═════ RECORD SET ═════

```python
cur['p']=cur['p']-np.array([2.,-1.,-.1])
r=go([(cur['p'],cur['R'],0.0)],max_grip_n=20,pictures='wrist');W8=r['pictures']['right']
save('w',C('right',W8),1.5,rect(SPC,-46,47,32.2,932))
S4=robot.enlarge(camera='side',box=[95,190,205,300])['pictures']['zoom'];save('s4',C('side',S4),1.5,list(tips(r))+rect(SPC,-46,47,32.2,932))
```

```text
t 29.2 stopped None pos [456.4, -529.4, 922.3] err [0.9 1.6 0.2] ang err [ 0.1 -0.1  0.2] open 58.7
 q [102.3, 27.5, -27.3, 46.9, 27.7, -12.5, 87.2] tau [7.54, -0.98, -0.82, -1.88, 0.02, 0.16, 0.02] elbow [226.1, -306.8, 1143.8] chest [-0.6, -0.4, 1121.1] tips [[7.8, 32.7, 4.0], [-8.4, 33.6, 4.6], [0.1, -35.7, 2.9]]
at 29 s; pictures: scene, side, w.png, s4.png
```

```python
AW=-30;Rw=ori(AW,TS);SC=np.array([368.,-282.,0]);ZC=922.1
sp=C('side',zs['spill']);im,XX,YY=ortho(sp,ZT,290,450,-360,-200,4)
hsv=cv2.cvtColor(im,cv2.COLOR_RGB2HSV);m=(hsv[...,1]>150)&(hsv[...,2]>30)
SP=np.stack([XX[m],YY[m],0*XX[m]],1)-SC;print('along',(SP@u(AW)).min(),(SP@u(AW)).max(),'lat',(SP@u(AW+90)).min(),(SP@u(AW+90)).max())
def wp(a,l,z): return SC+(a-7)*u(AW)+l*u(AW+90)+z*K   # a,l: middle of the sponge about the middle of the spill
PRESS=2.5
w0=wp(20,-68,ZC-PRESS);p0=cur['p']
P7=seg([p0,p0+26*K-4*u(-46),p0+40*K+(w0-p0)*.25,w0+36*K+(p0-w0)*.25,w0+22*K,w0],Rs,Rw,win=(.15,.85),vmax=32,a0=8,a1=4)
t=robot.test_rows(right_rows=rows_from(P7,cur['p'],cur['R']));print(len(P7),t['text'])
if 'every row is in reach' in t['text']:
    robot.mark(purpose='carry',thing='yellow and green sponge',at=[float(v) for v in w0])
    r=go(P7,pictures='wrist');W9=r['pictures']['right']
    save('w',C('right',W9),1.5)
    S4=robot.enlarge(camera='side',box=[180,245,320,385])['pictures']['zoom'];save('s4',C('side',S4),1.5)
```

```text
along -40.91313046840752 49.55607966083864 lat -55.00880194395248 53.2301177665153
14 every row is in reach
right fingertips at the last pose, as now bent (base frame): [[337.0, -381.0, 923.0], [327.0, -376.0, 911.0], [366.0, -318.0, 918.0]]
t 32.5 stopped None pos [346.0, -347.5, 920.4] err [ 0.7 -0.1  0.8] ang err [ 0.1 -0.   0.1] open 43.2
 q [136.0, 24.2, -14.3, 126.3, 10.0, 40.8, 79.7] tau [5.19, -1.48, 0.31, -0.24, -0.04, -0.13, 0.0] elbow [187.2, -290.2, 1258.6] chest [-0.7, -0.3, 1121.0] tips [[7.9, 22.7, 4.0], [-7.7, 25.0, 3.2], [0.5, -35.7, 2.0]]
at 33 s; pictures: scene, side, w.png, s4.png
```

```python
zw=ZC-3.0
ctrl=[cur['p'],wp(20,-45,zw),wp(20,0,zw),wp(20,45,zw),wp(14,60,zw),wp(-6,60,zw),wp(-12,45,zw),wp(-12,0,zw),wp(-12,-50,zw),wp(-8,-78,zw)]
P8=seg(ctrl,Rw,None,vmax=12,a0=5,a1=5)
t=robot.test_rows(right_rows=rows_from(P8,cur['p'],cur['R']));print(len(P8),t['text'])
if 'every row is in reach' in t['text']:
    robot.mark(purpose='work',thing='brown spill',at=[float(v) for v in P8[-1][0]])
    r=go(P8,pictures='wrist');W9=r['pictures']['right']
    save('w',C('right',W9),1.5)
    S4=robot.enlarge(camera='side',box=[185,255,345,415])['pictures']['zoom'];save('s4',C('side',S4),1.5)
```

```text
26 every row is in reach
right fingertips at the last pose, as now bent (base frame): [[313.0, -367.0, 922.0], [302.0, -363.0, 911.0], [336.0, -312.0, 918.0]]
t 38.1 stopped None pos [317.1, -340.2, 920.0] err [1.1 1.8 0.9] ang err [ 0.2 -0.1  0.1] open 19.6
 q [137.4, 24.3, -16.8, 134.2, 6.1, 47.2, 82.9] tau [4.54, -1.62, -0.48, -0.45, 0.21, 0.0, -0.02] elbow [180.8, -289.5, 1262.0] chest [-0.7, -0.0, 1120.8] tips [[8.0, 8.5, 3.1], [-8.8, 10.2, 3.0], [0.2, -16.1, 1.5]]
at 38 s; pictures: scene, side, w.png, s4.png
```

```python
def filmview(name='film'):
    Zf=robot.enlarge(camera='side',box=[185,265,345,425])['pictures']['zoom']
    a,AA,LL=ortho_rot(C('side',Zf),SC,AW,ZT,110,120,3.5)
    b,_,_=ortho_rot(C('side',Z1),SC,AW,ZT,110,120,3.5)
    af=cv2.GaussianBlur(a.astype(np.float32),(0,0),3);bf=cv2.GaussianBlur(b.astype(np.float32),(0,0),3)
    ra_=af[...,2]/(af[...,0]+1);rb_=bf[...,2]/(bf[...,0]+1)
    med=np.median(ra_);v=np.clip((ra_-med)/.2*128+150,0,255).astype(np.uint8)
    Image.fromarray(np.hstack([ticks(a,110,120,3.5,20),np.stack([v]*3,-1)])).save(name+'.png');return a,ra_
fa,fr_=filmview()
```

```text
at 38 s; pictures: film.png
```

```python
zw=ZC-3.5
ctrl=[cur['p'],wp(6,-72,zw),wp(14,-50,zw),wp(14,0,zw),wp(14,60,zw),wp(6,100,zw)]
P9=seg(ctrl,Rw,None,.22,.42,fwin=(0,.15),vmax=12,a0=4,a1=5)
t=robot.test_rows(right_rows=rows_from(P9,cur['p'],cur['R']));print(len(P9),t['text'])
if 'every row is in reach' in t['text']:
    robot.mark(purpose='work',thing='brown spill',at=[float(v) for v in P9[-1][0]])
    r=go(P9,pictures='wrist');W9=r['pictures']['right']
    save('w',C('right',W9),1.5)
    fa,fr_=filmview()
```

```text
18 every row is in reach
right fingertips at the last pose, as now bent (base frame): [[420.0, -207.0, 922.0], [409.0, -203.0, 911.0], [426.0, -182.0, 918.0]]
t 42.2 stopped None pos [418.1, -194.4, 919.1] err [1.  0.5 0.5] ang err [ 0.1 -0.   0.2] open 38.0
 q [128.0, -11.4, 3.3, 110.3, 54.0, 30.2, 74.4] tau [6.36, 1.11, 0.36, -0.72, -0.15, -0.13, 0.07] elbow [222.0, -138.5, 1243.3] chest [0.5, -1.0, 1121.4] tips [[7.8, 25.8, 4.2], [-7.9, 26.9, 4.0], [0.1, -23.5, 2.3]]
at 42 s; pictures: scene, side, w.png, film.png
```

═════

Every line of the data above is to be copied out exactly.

```python
cur['p']=cur['p']-np.array([2.,-1.,-.1])
r=go([(cur['p'],cur['R'],0.0)],max_grip_n=20,pictures='wrist');W8=r['pictures']['right']
save('w',C('right',W8),1.5,rect(SPC,-46,47,32.2,932))
S4=robot.enlarge(camera='side',box=[95,190,205,300])['pictures']['zoom'];save('s4',C('side',S4),1.5,list(tips(r))+rect(SPC,-46,47,32.2,932))
```

```text
t 29.2 stopped None pos [456.4, -529.4, 922.3] err [0.9 1.6 0.2] ang err [ 0.1 -0.1  0.2] open 58.7
 q [102.3, 27.5, -27.3, 46.9, 27.7, -12.5, 87.2] tau [7.54, -0.98, -0.82, -1.88, 0.02, 0.16, 0.02] elbow [226.1, -306.8, 1143.8] chest [-0.6, -0.4, 1121.1] tips [[7.8, 32.7, 4.0], [-8.4, 33.6, 4.6], [0.1, -35.7, 2.9]]
at 29 s; pictures: scene, side, w.png, s4.png
```

```python
AW=-30;Rw=ori(AW,TS);SC=np.array([368.,-282.,0]);ZC=922.1
sp=C('side',zs['spill']);im,XX,YY=ortho(sp,ZT,290,450,-360,-200,4)
hsv=cv2.cvtColor(im,cv2.COLOR_RGB2HSV);m=(hsv[...,1]>150)&(hsv[...,2]>30)
SP=np.stack([XX[m],YY[m],0*XX[m]],1)-SC;print('along',(SP@u(AW)).min(),(SP@u(AW)).max(),'lat',(SP@u(AW+90)).min(),(SP@u(AW+90)).max())
def wp(a,l,z): return SC+(a-7)*u(AW)+l*u(AW+90)+z*K   # a,l: middle of the sponge about the middle of the spill
PRESS=2.5
w0=wp(20,-68,ZC-PRESS);p0=cur['p']
P7=seg([p0,p0+26*K-4*u(-46),p0+40*K+(w0-p0)*.25,w0+36*K+(p0-w0)*.25,w0+22*K,w0],Rs,Rw,win=(.15,.85),vmax=32,a0=8,a1=4)
t=robot.test_rows(right_rows=rows_from(P7,cur['p'],cur['R']));print(len(P7),t['text'])
if 'every row is in reach' in t['text']:
    robot.mark(purpose='carry',thing='yellow and green sponge',at=[float(v) for v in w0])
    r=go(P7,pictures='wrist');W9=r['pictures']['right']
    save('w',C('right',W9),1.5)
    S4=robot.enlarge(camera='side',box=[180,245,320,385])['pictures']['zoom'];save('s4',C('side',S4),1.5)
```

```text
along -40.91313046840752 49.55607966083864 lat -55.00880194395248 53.2301177665153
14 every row is in reach
right fingertips at the last pose, as now bent (base frame): [[337.0, -381.0, 923.0], [327.0, -376.0, 911.0], [366.0, -318.0, 918.0]]
t 32.5 stopped None pos [346.0, -347.5, 920.4] err [ 0.7 -0.1  0.8] ang err [ 0.1 -0.   0.1] open 43.2
 q [136.0, 24.2, -14.3, 126.3, 10.0, 40.8, 79.7] tau [5.19, -1.48, 0.31, -0.24, -0.04, -0.13, 0.0] elbow [187.2, -290.2, 1258.6] chest [-0.7, -0.3, 1121.0] tips [[7.9, 22.7, 4.0], [-7.7, 25.0, 3.2], [0.5, -35.7, 2.0]]
at 33 s; pictures: scene, side, w.png, s4.png
```

```python
zw=ZC-3.0
ctrl=[cur['p'],wp(20,-45,zw),wp(20,0,zw),wp(20,45,zw),wp(14,60,zw),wp(-6,60,zw),wp(-12,45,zw),wp(-12,0,zw),wp(-12,-50,zw),wp(-8,-78,zw)]
P8=seg(ctrl,Rw,None,vmax=12,a0=5,a1=5)
t=robot.test_rows(right_rows=rows_from(P8,cur['p'],cur['R']));print(len(P8),t['text'])
if 'every row is in reach' in t['text']:
    robot.mark(purpose='work',thing='brown spill',at=[float(v) for v in P8[-1][0]])
    r=go(P8,pictures='wrist');W9=r['pictures']['right']
    save('w',C('right',W9),1.5)
    S4=robot.enlarge(camera='side',box=[185,255,345,415])['pictures']['zoom'];save('s4',C('side',S4),1.5)
```

```text
26 every row is in reach
right fingertips at the last pose, as now bent (base frame): [[313.0, -367.0, 922.0], [302.0, -363.0, 911.0], [336.0, -312.0, 918.0]]
t 38.1 stopped None pos [317.1, -340.2, 920.0] err [1.1 1.8 0.9] ang err [ 0.2 -0.1  0.1] open 19.6
 q [137.4, 24.3, -16.8, 134.2, 6.1, 47.2, 82.9] tau [4.54, -1.62, -0.48, -0.45, 0.21, 0.0, -0.02] elbow [180.8, -289.5, 1262.0] chest [-0.7, -0.0, 1120.8] tips [[8.0, 8.5, 3.1], [-8.8, 10.2, 3.0], [0.2, -16.1, 1.5]]
at 38 s; pictures: scene, side, w.png, s4.png
```

```python
def filmview(name='film'):
    Zf=robot.enlarge(camera='side',box=[185,265,345,425])['pictures']['zoom']
    a,AA,LL=ortho_rot(C('side',Zf),SC,AW,ZT,110,120,3.5)
    b,_,_=ortho_rot(C('side',Z1),SC,AW,ZT,110,120,3.5)
    af=cv2.GaussianBlur(a.astype(np.float32),(0,0),3);bf=cv2.GaussianBlur(b.astype(np.float32),(0,0),3)
    ra_=af[...,2]/(af[...,0]+1);rb_=bf[...,2]/(bf[...,0]+1)
    med=np.median(ra_);v=np.clip((ra_-med)/.2*128+150,0,255).astype(np.uint8)
    Image.fromarray(np.hstack([ticks(a,110,120,3.5,20),np.stack([v]*3,-1)])).save(name+'.png');return a,ra_
fa,fr_=filmview()
```

```text
at 38 s; pictures: film.png
```

```python
zw=ZC-3.5
ctrl=[cur['p'],wp(6,-72,zw),wp(14,-50,zw),wp(14,0,zw),wp(14,60,zw),wp(6,100,zw)]
P9=seg(ctrl,Rw,None,.22,.42,fwin=(0,.15),vmax=12,a0=4,a1=5)
t=robot.test_rows(right_rows=rows_from(P9,cur['p'],cur['R']));print(len(P9),t['text'])
if 'every row is in reach' in t['text']:
    robot.mark(purpose='work',thing='brown spill',at=[float(v) for v in P9[-1][0]])
    r=go(P9,pictures='wrist');W9=r['pictures']['right']
    save('w',C('right',W9),1.5)
    fa,fr_=filmview()
```

```text
18 every row is in reach
right fingertips at the last pose, as now bent (base frame): [[420.0, -207.0, 922.0], [409.0, -203.0, 911.0], [426.0, -182.0, 918.0]]
t 42.2 stopped None pos [418.1, -194.4, 919.1] err [1.  0.5 0.5] ang err [ 0.1 -0.   0.2] open 38.0
 q [128.0, -11.4, 3.3, 110.3, 54.0, 30.2, 74.4] tau [6.36, 1.11, 0.36, -0.72, -0.15, -0.13, 0.07] elbow [222.0, -138.5, 1243.3] chest [0.5, -1.0, 1121.4] tips [[7.8, 25.8, 4.2], [-7.9, 26.9, 4.0], [0.1, -23.5, 2.3]]
at 42 s; pictures: scene, side, w.png, film.png
```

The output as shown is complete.